As I’ve shared with you in the past, my dear grandmother was a tremendous believer in memorizing Scripture. She not only believed it brought healing to her physical being, but she also was convinced it increased her mental power. Who am I to doubt what grandma put into practice in her own life for she lived to be 96 with a mind as sharp as a tack until the day she “fell asleep.”
Because of grandma’s continued memorization of the Bible all through her life, she was constantly on a mission to incorporate others into her company. And so, instead of giving her grandchildren an “allowance” for helping with routine chores, (which I might add, she didn’t believe one should be paid for doing the normal duties of the day) instead grandma paid us 25¢ for every verse we memorized in the Bible. I admit that I became quite a little money-maker. Psalm 91 took me some time but in my young eyes, the cash was well worth the effort.
With this background, you can well imagine my unfettered excitement when I came upon John 11: 35 – a text with only two words. I ran to grandma with my discovery that I had memorized a new passage of Scripture. Although grandma had many amazing qualities, she never was one given over to hilarity. Grandma’s hard life as a youngster didn’t leave much room for laughter. So you may well have guessed that my two-word verse stunt didn’t impress her one bit. True to her word though, she said she would pay me but I needed to add John 14: 1-3 to my repertoire and she agreed to give me $1.00 total for my effort.
Little did I realize at the age of 10 years old how many times the words I had committed to memory would come up in my mind at times when God’s word was the very encouragement I so desperately needed. Still to this day, I find myself repeating passages of Scripture that hold great meaning to me.
I find it rather fascinating that when I began working on the devotional for John 11: 35, a text with only two words, that much to my surprise, I kept running into one new thought after another. All of a sudden, I found that I had too much material for one devotional. How interesting that this famous and loved passage has ended up with two devotionals – one for each word. Grandma might even have laughed about the fact that her smart-aleck granddaughter has had to spend so much time uncovering the rare-treasures found in a simple passage which reminds us every time we read it that our God, the Ruler of the Universe, weeps right beside us and that He is touched by what affects us.

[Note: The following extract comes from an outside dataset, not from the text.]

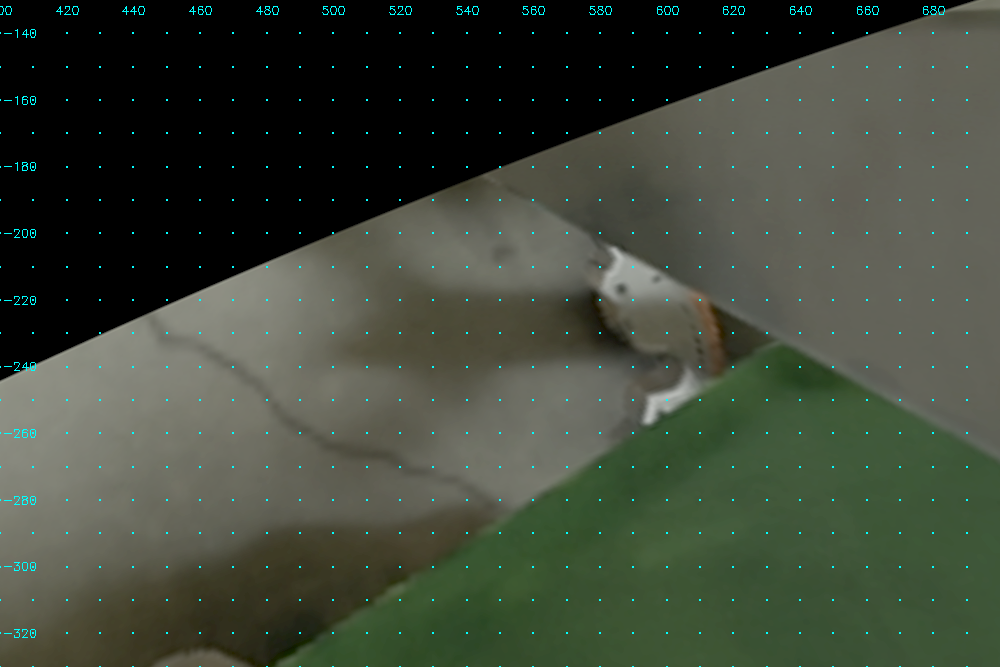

After the unbelievable massacre of nine of God’s precious children who were worshipping at Prayer Meeting on June 16, 2015 at “Mother Emmanuel” Church in Charleston, South Carolina, one of God’s daughters here in the Garden sent me words penned by beloved author Max Lucado who posted his unique take after the tragedy – which reflected Jesus’ response in Bethany so long ago:
“Do you see a Saviour with Terminator tenderness bypassing the tears of Martha and Mary and, in doing so, telling them and all grievers to buck up and trust? I don’t. I don’t because of what Jesus does next. He weeps. He sits on the pew between Mary and Martha, puts an arm around each, and sobs. Among the three, a tsunami of sorrow is stirred, a monsoon of tears is released. Tears that reduce to streaks the watercolor conceptions of a cavalier Christ. Jesus weeps. He weeps with them. He weeps for them. He weeps with you. He weeps for you. He weeps so we will know: Mourning is not disbelieving. Flooding eyes don’t represent a faithless heart…His tears give you permission to shed your own. Grief does not mean you don’t trust; it simply means you can’t stand the thought of another day without the ‘Lazarus’ of your life. If Jesus gave love, He understands the tears.”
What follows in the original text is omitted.